1歳を過ぎると鉄とカルシウムが不足すると言われており、それを補う目的で利用する方が多いようです。

味も子どもが好きなイチゴ&ミルク味やバナナ&ミルク味で、子供用品店などにも置いてあるので、気づいたときに購入することができます。

サプリメントの摂取で気を付けるべき2つのこと

サプリメントをもし摂取するならば、次の事に気を付けてください。

1.本当に必要かよく考える

例えば、牛乳が飲めないからカルシウムが不足している、と考えるのは安易な考えです。

カルシウムはチーズやヨーグルト、小魚でも摂取することが可能ですので、牛乳が飲めないだけでは栄養が大きく不足することはありません。

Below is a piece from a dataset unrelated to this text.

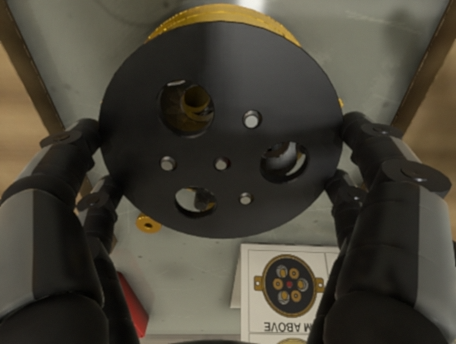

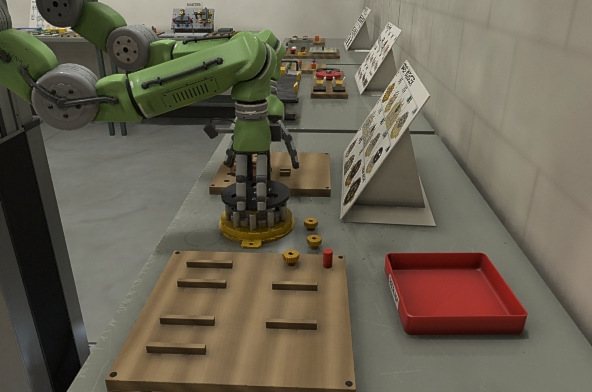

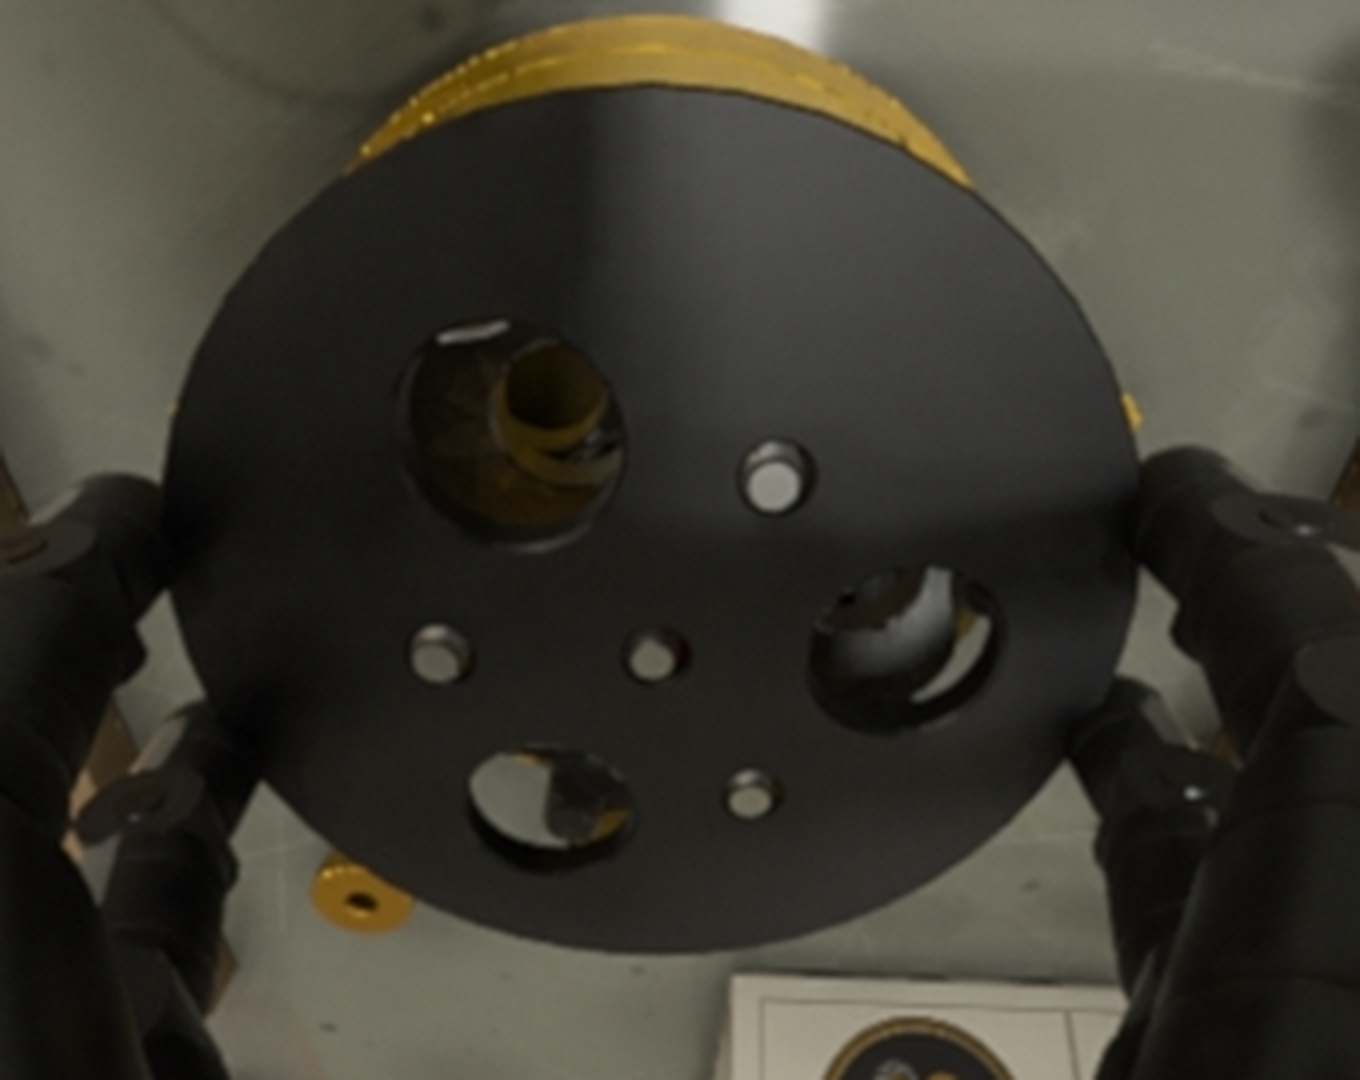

体に必要な栄養素は、普段の食事で十分に摂取することが可能です。

本当に補助が必要なほど不足しているのか、チェックすることが必要です。チェックするには、食品標準成分表を参考にしてみてください。

2.販売者や商品表示、情報をよく確認する

購入する際は、どこが販売しているものかをきちんと確認しましょう。

信頼できる会社かどうかは大きなポイントです。他にも原材料や栄養成分はもちろん、きちんと利用方法も確認して適切に利用しましょう。

また、問い合わせ先も確認し、不安なことがあれば問い合わせをして不安を取り除きましょう。

サプリメントと上手に付き合っていきましょう

サプリメントは食事の代わりにはなりません。あくまでも補助的なものです。

好き嫌いや低身長など子どものことが心配な気持ちになりますが、まずは食事からしっかり栄養素を摂取できるように整えていく必要があります。

少食や好き嫌いが多くて食べない場合でも、厚生労働省が示している発育曲線や成長曲線の範囲内ならば問題はありません。

もし範囲外になってしまった場合は、自己判断せず栄養士や医師に相談しましょう。

子どもの体にも個体差がありますので、少し長い目で見守ってあげることも大切です。

また、過度な期待を持つことも厳禁です。サプリメントはあくまでも補助的なものであることを忘れてはいけません。

サプリメントと上手く付き合いながら、子どもの成長を楽しむ心の余裕が持てると、子どもにもよい影響となっていくはずです。